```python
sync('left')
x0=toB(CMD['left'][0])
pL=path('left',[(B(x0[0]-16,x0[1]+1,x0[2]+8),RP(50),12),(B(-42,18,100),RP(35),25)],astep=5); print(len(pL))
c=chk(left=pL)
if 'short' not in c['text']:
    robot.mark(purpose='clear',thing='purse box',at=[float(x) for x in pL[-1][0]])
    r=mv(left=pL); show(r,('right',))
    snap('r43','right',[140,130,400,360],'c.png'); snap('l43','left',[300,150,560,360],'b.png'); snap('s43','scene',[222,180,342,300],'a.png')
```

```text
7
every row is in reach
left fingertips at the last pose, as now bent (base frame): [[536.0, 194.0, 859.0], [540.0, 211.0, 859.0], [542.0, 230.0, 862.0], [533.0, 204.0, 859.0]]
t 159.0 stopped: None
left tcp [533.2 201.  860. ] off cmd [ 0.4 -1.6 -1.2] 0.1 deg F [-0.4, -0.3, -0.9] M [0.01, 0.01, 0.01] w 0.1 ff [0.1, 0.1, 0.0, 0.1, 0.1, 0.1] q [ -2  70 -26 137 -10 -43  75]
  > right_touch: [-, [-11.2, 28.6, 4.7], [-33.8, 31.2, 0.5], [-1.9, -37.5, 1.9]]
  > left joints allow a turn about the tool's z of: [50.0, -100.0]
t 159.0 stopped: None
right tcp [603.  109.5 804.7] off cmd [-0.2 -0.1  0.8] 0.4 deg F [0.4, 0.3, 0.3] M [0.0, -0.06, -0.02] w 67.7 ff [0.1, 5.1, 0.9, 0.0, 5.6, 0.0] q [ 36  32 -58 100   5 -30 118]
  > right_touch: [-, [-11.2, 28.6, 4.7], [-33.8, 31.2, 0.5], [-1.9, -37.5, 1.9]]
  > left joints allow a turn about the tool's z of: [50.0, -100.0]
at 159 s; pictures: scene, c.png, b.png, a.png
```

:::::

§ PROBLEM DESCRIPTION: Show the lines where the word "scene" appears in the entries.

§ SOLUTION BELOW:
    snap('r43','right',[140,130,400,360],'c.png'); snap('l43','left',[300,150,560,360],'b.png'); snap('s43','scene',[222,180,342,300],'a.png')
at 159 s; pictures: scene, c.png, b.png, a.png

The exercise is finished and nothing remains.